SAN BENEDETTO DEL TRONTO- Questa mattina, giovedi 27 agosto, verso le 4,45, è affiorato nel tratto di mare antistante la Capitaneria di Porto, il corpo di un uomo annegato in avanzato stato di decomposizione. Si tratta di una persona anziana, di circa 84 anni, sprovvisto di documenti.

La Capitaneria di Porto ha subito richiesto l’intervento dei Vigili del Fuoco per la rimozione del cadavere dall’acqua. Successivamente la salma è stata trasportata presso l’obitorio dell’Ospedale Civile “Madonna del Soccorso” dove sarà eseguita l’autopsia da parte del medico legale dottor Claudio Cacaci.
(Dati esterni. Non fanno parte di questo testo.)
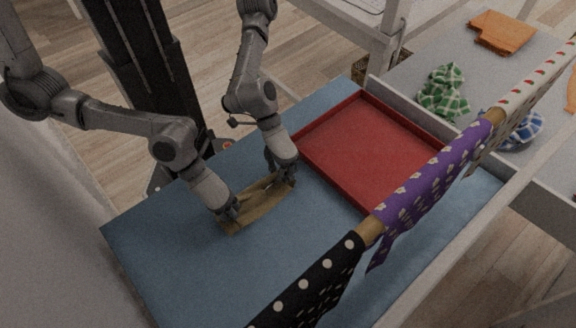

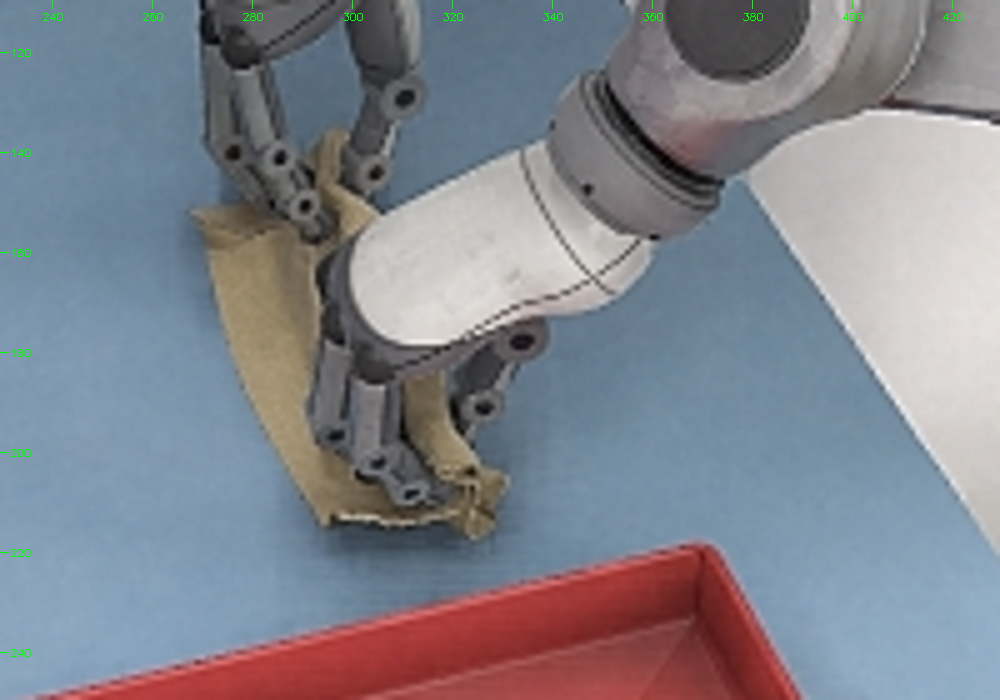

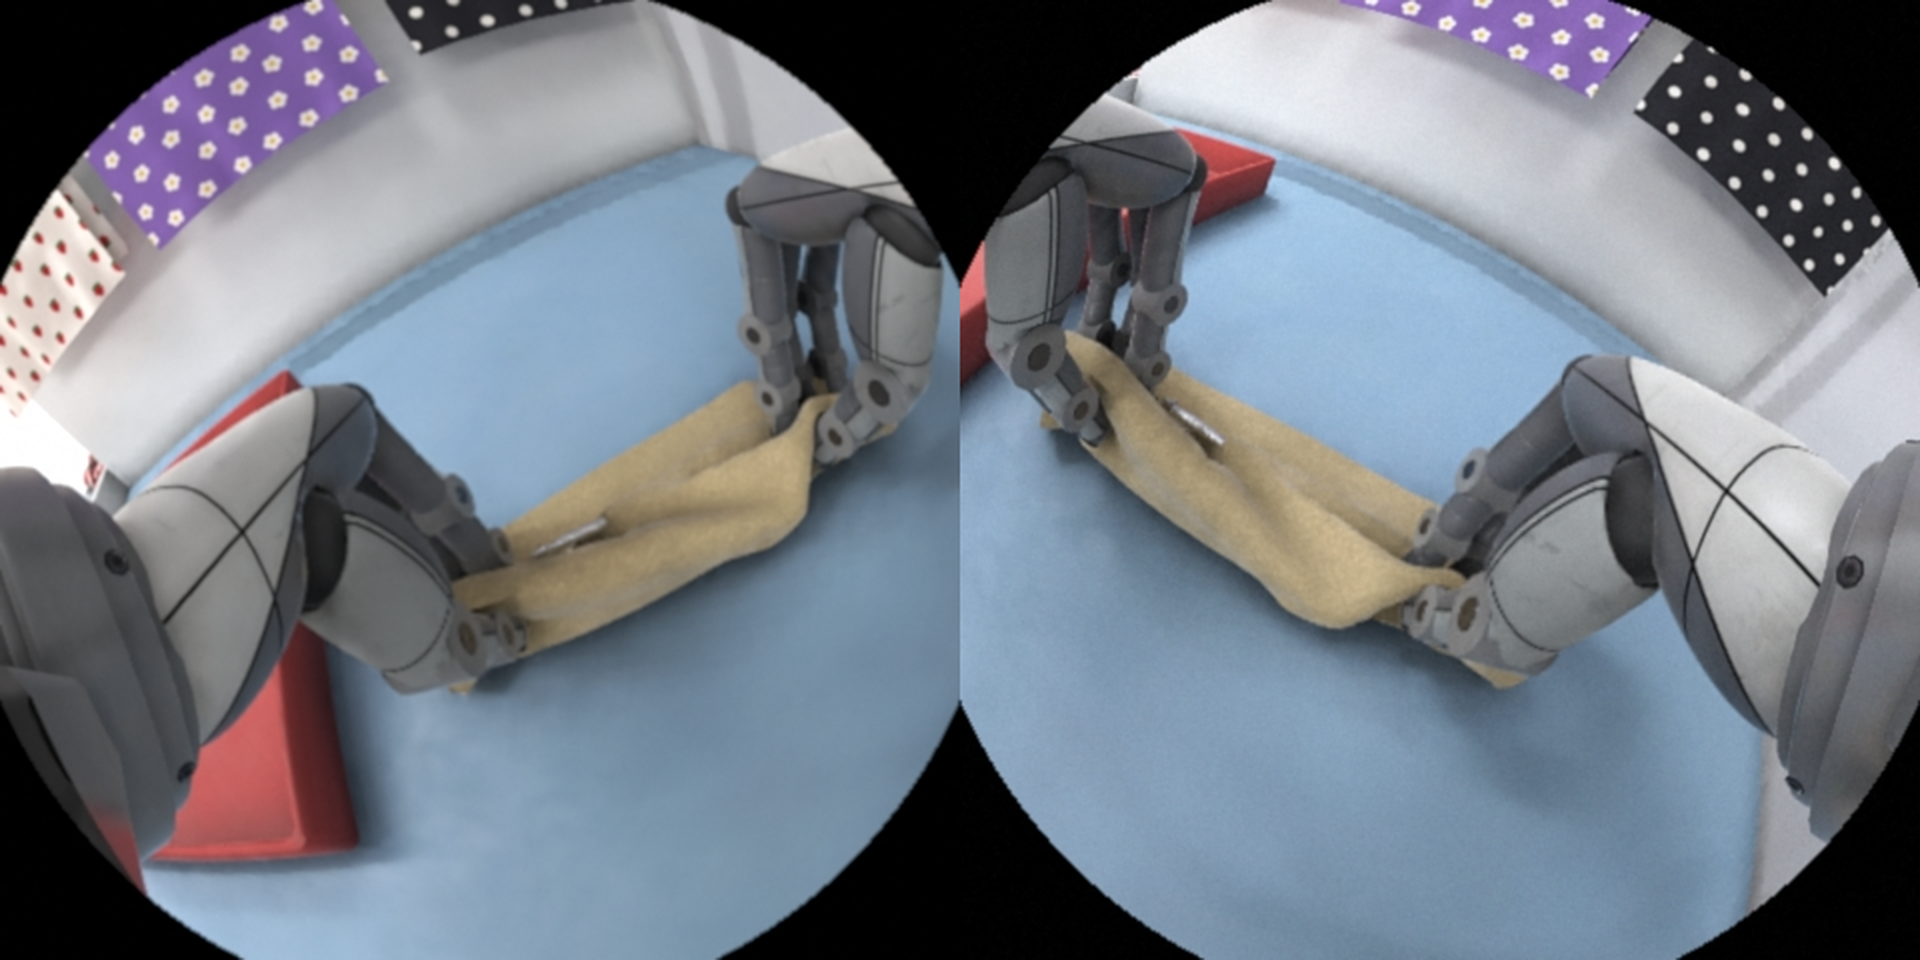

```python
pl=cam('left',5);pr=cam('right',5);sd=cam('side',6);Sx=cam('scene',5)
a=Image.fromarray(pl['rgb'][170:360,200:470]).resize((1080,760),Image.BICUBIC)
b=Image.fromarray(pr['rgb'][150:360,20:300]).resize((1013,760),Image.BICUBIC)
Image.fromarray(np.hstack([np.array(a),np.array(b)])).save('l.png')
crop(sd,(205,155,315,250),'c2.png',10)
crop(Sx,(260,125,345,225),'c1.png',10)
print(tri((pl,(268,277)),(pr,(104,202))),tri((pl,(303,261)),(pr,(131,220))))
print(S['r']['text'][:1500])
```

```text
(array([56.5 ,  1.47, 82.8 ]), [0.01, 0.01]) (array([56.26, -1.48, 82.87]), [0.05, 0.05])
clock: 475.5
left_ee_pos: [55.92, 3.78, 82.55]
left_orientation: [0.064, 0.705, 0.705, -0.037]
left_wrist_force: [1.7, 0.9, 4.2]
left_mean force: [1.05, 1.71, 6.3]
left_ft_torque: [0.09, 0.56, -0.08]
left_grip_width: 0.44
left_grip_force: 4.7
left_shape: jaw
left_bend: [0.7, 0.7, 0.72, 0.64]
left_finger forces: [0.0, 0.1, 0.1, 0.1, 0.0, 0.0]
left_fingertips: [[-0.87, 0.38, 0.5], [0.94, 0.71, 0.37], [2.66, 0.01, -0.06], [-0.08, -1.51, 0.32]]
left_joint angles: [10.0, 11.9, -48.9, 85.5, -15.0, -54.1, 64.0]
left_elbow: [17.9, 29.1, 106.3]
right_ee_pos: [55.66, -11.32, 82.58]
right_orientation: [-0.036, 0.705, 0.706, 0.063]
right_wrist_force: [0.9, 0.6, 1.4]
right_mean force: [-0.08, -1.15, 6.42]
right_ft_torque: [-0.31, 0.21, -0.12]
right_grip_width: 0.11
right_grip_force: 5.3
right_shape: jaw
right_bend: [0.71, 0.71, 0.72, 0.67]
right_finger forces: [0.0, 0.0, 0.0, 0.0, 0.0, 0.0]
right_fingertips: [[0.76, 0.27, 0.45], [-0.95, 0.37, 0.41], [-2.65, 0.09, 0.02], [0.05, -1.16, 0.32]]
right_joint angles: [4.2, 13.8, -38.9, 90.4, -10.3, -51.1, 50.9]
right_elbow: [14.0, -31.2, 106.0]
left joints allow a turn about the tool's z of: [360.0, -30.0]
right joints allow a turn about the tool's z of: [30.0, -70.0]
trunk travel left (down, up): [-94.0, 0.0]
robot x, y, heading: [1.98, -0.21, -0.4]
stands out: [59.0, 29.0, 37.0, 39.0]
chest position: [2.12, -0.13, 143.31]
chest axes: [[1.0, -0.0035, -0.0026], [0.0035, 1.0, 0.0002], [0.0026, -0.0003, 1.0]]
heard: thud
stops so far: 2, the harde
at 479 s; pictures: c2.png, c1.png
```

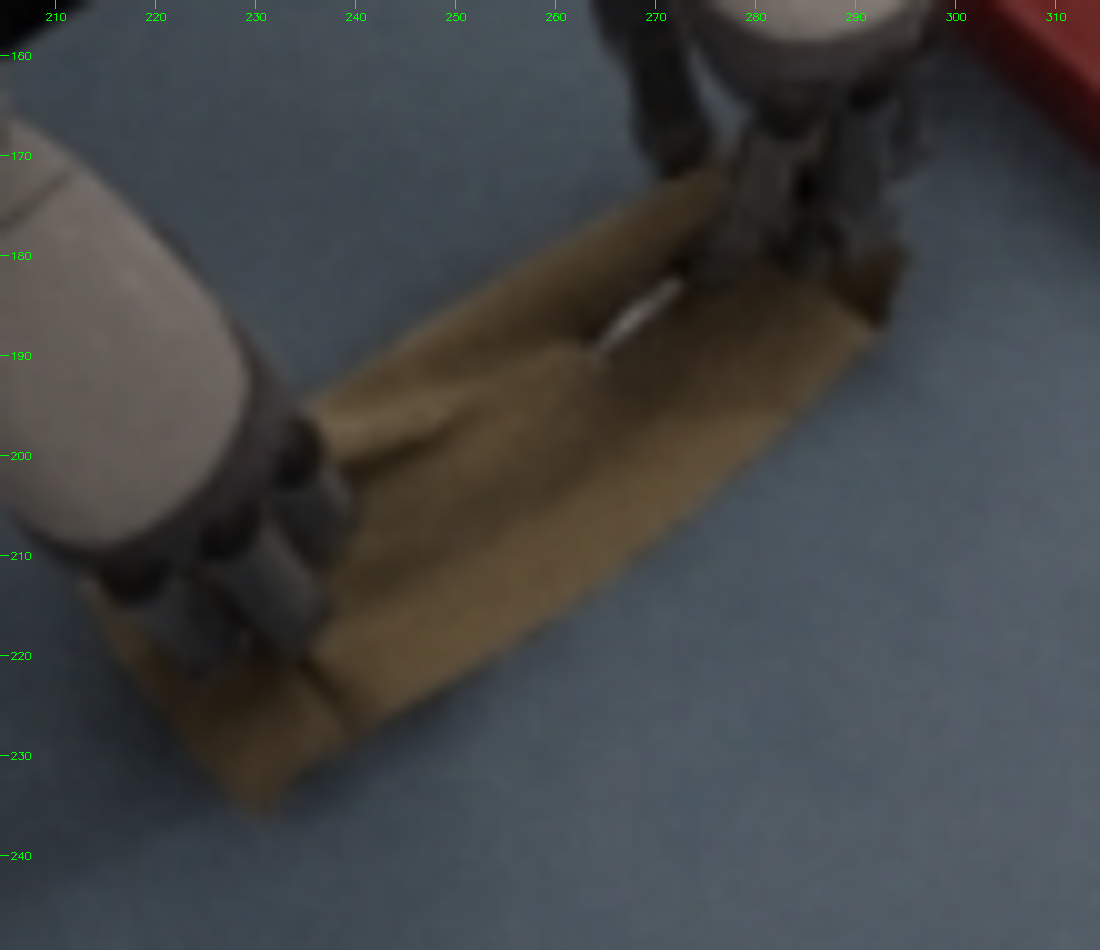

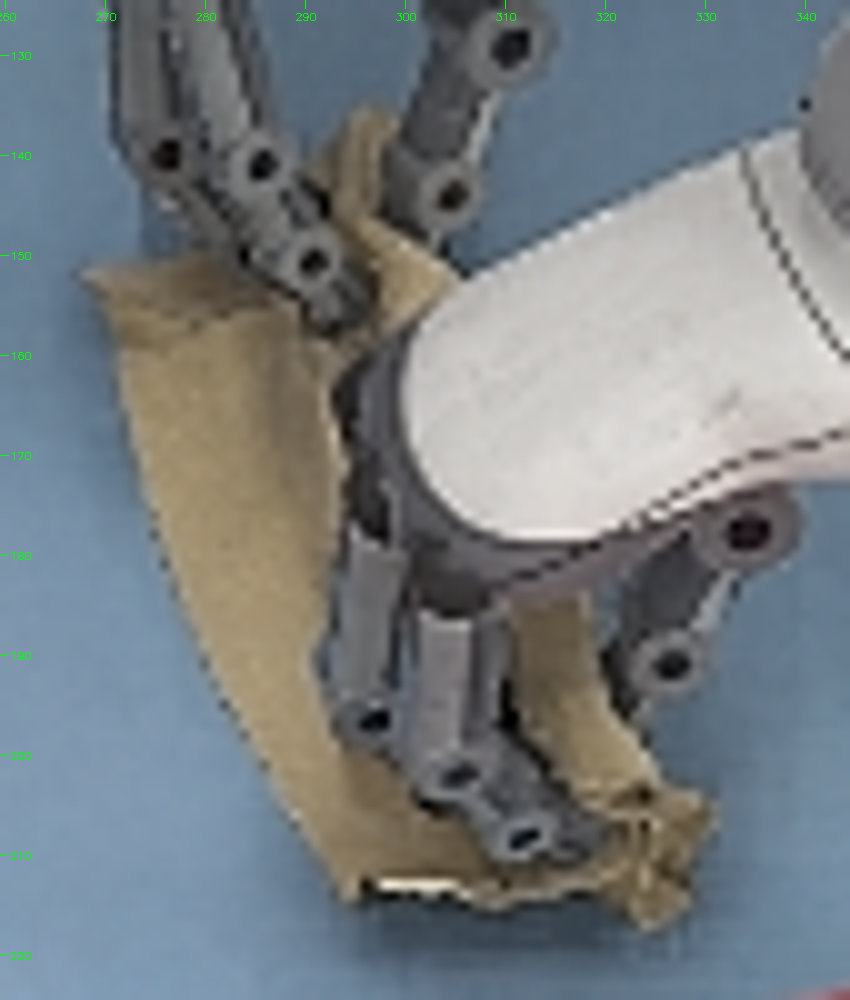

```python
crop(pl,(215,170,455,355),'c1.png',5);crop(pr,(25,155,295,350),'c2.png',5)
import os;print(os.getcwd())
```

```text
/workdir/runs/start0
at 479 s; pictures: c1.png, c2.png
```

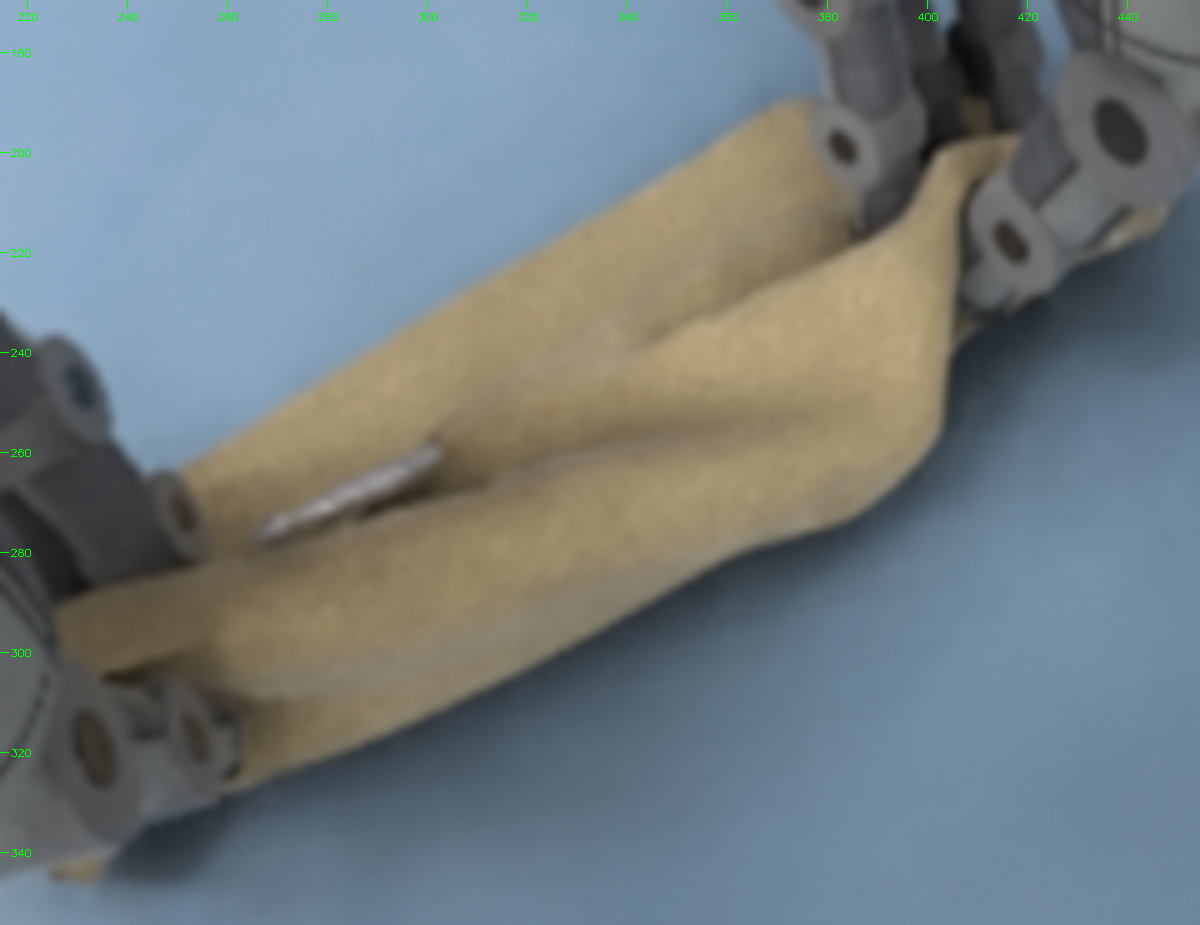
Nel frattempo la Capitaneria ha contattato sia il Commissariato che i Carabinieri per avere notizie di persone dichiarate scomparse. L’unica risposta positiva corrisponde al nome di  Attilio Stipa, residente a San Benedetto, i cui famigliari ne hanno avvertito la mancanza dal 22 agosto e fatto denuncia di scomparsa il giorno dopo 23 agosto 2009.

Attualmente non è dato di sapere se la salma corrisponde alla persona scomparsa, anche se molti indizi lasciano supporre trattarsi della stessa, dato che il corpo è rimasto in acqua per quasi una settimana in un tratto di mare la cui mancanza di movimento e il surriscaldamento dell’acqua non hanno fatto altro che accellerare la decomposizione.

Entro la giornata di oggi giovedi o al massimo domani si conoscerà la vera identità dell’annegato anche perchè, non appena terminata l’autopsia, i parenti di Stipa si recheranno all’obitorio per cercare di riconoscere se il morto corrisponde al loro caro.